Millman complicated and confused matters by defining the dominant factors for realism and idealism respectively as interests and values. By and large, we Jeffersonians–if that is the proper name for our view–do not make values the dominant or even a significant factor in our thinking, but on the contrary focus almost exclusively on national interest somewhat narrowly defined. On the whole, we look at so-called hard-headed realists and find people who become rather soft-headed for different reasons than liberal interventionists or neoconservatives do. These realists value stability and tend to pursue what they think will guarantee it. The trouble that they encounter is that they can frequently misjudge what guarantees and what threatens stability, because they are inclined to accept conventional assessments concerning ideologies that stabilize and destabilize. Realists are defined as realists most of the time not because they question the desirability of, say, global democratization–because they generally do not question it–but mainly because they question its practicability. They sometimes disagree about means, but almost never disagree with more aggressive and “idealistic” groups about ends.
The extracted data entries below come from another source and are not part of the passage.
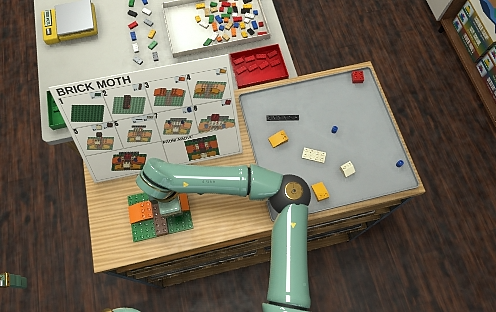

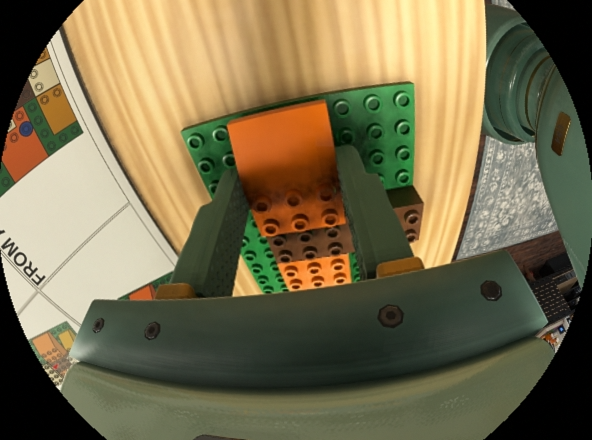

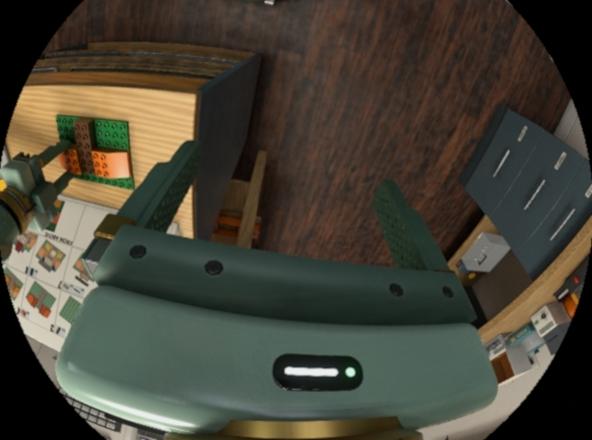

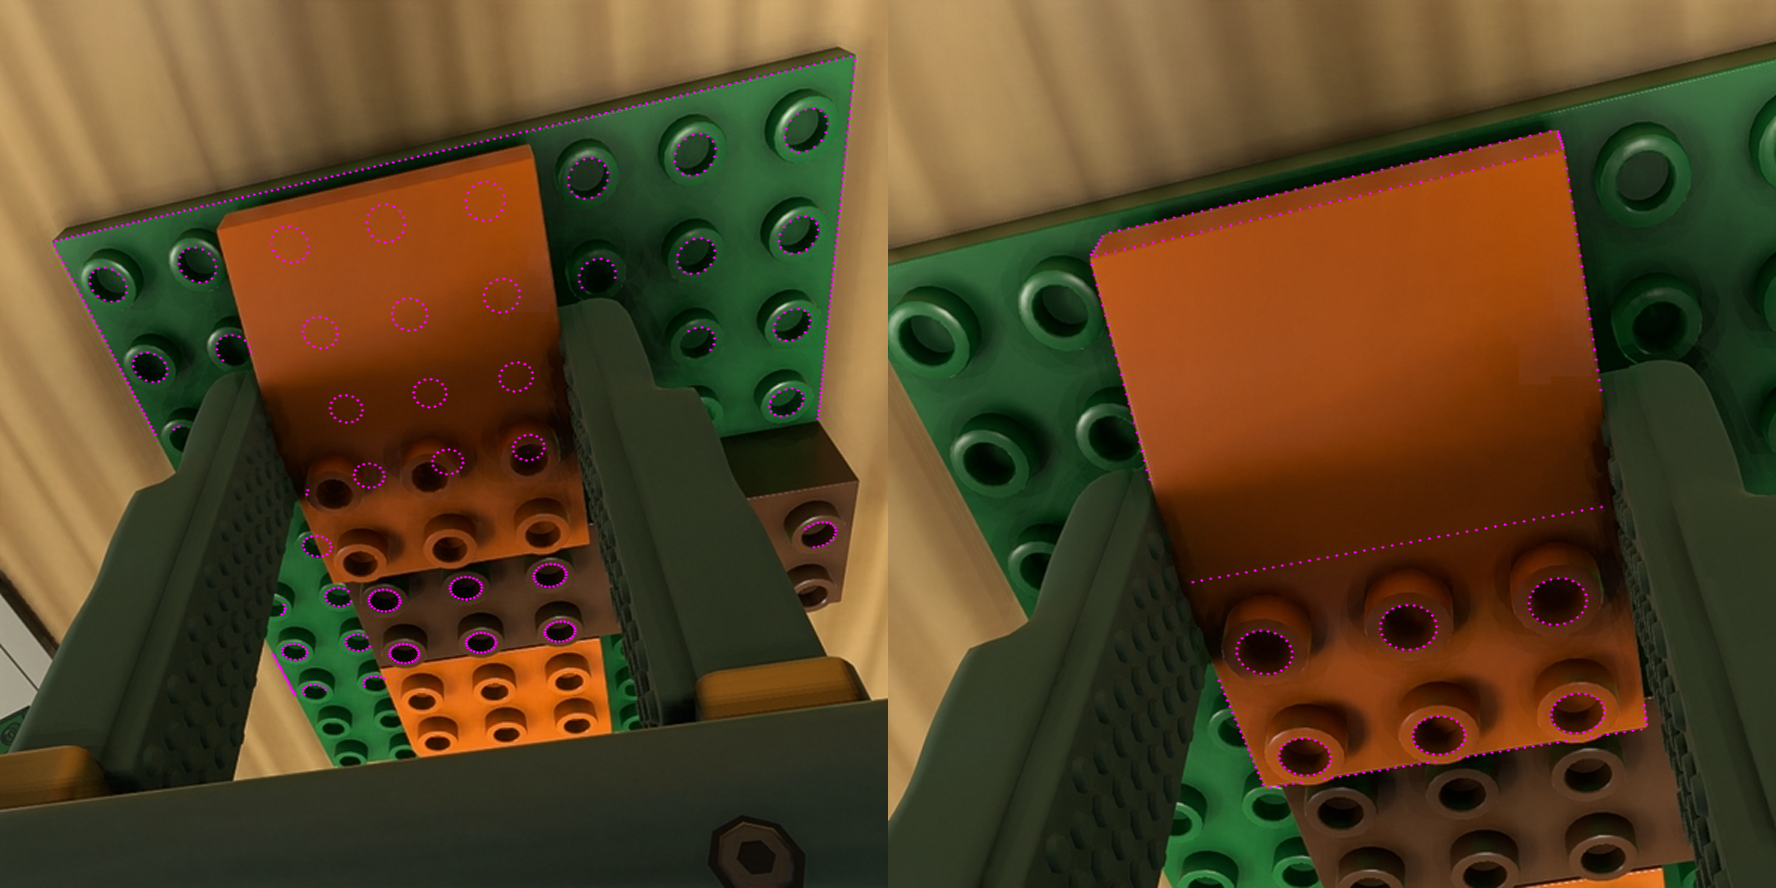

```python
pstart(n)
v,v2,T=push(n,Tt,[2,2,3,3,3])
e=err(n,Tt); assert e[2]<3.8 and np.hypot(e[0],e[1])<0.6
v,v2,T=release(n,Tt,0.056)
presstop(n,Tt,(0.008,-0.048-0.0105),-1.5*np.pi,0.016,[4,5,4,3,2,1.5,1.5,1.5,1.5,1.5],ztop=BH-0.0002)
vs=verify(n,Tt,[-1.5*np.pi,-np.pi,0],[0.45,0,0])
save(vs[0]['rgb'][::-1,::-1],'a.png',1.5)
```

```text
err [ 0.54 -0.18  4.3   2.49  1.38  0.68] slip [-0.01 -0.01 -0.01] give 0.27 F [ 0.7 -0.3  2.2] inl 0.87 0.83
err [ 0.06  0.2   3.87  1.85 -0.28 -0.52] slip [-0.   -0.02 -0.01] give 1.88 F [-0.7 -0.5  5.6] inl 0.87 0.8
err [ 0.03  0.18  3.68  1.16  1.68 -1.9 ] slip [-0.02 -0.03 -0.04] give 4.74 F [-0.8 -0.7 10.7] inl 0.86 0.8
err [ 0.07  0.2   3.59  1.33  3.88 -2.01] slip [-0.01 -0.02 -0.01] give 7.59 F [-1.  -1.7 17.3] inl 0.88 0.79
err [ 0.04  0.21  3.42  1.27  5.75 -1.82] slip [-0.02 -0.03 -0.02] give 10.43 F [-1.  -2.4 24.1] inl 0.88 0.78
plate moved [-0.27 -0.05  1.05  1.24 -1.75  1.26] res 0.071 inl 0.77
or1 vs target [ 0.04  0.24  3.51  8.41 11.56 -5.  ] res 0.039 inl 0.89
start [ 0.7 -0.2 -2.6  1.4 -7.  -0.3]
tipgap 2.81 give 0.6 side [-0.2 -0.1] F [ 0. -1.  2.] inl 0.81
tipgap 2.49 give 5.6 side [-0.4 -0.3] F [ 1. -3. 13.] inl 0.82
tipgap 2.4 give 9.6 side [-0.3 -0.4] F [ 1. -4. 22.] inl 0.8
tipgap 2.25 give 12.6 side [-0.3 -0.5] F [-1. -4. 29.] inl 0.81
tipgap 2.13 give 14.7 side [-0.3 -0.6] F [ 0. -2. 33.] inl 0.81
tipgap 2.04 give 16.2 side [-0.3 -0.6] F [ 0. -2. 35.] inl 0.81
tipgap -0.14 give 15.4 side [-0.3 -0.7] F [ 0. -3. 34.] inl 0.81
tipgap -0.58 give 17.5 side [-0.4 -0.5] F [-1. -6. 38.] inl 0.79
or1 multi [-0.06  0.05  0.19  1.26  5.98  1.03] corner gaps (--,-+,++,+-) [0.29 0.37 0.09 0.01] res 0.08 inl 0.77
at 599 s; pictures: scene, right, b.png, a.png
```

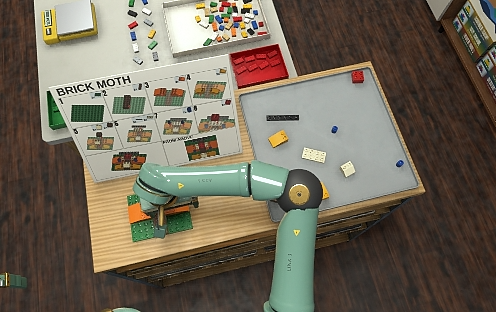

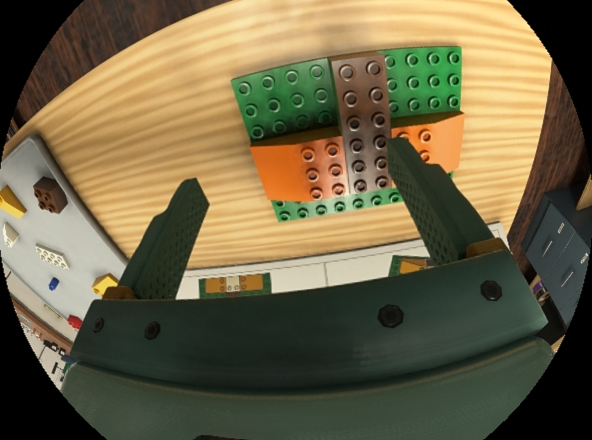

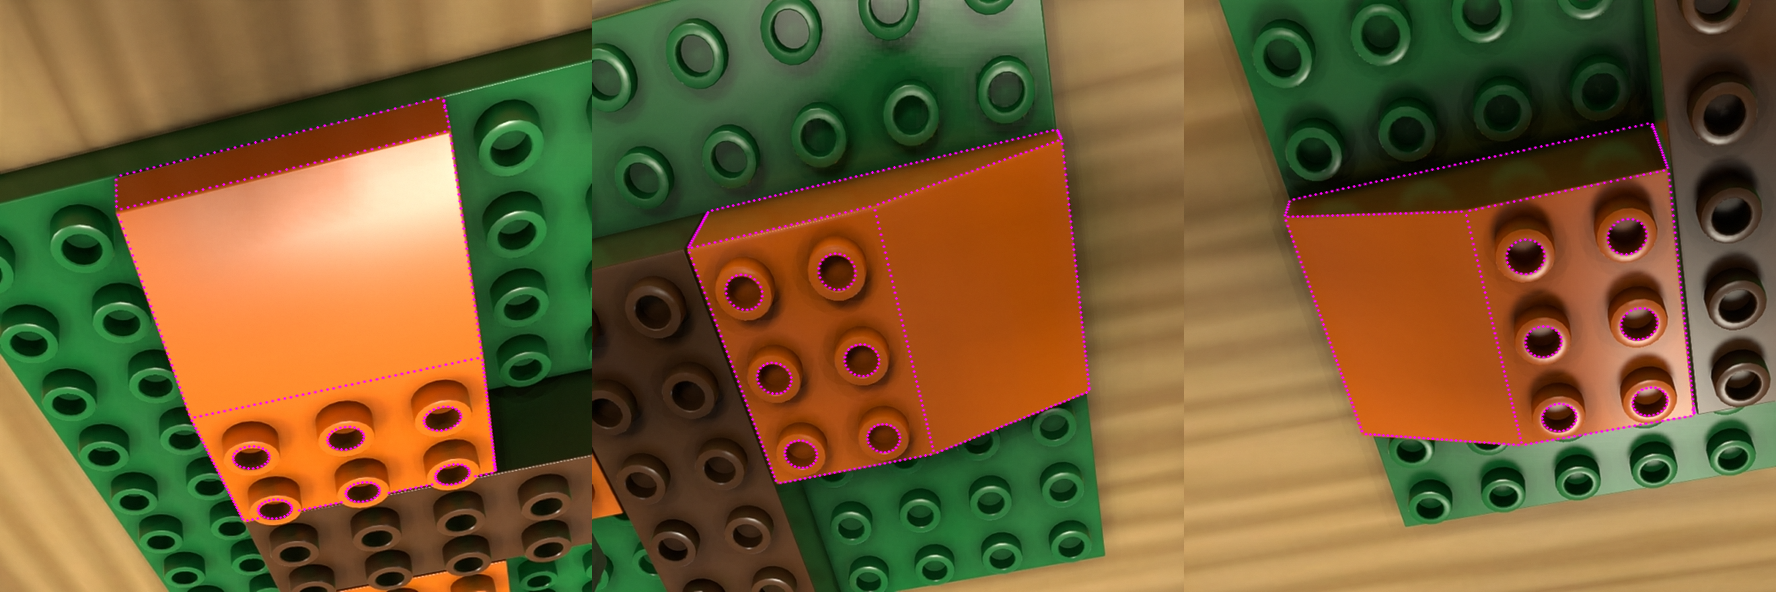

Realists, no less than other members of what Bacevich calls the “power elite,” have misinterpreted reality and inflated threats over the decades. The chief thing most realists have had going for them in the postwar period is that they are less prone to overreaction and ideological responses to events, but they are hardly immune from them. If there are no “Hamiltonians,” it is not just because the term Hamiltonian doesn’t mean very much, but because most realist internationalists are inclined to follow conventional thinking at any given time and so they effectively merge into the other groups from which they are supposed to be so distinct. This is not true of all realists (Kennan is an outstanding example of the exceptions to this rule), but it is true of so many that I think it is fair to put it this way. Liberal hawks, neoconservatives and most realists are all preoccupied with values to a large degree, so much so that a genuine language of Realpolitik can scarcely be found outside of what we are calling right-“Jeffersonian” and non-interventionist circles.

This is an awful lot of deck-clearing to get to the more important points, but it seems to be necessary. As I was saying the other day, the so-called “neo-isolationist” option is not understood well at all, so we need more precision in our terminology and our definitions and we need fewer terms that refer to vague tendencies. To take a specific example to illustrate how misleading so much of this terminology is, just consider the relationship of the drug war to U.S. foreign policy. The genuinely hard-headed realist would almost certainly not pursue the drug war in Afghanistan, which is clearly a case of privileging of values over interests, yet this is what current-and-future Defense Secretary Gates, the main Scowcroftian in the new administration, wants to do with NATO forces there. Adding drug interdiction to NATO forces’ mandate is rationalized as a means to secure the country, but what this actually represents is the establishment tendency, shared by such realists, to pursue broad, comprehensive solutions that try to address multiple problems simultaneously while sufficiently supporting none of the constituent parts of the plan. This is why any comprehensive Indo-Pak-Afghanistan solution or a comprehensive Middle Eastern peace process is ultimately misguided and why pursuing either will make it more difficult to resolve any of the individual issues. This tendency derives from an assessment of U.S. power and capabilities that is increasingly unmoored from the real world, and it is justified with a good deal of mushy thinking about the need for American “leadership” and America as the great force for good. Genuinely hard-headed realism would be an interesting change from the legalistic-moralistic view of foreign policy that the Hamiltonians also hold.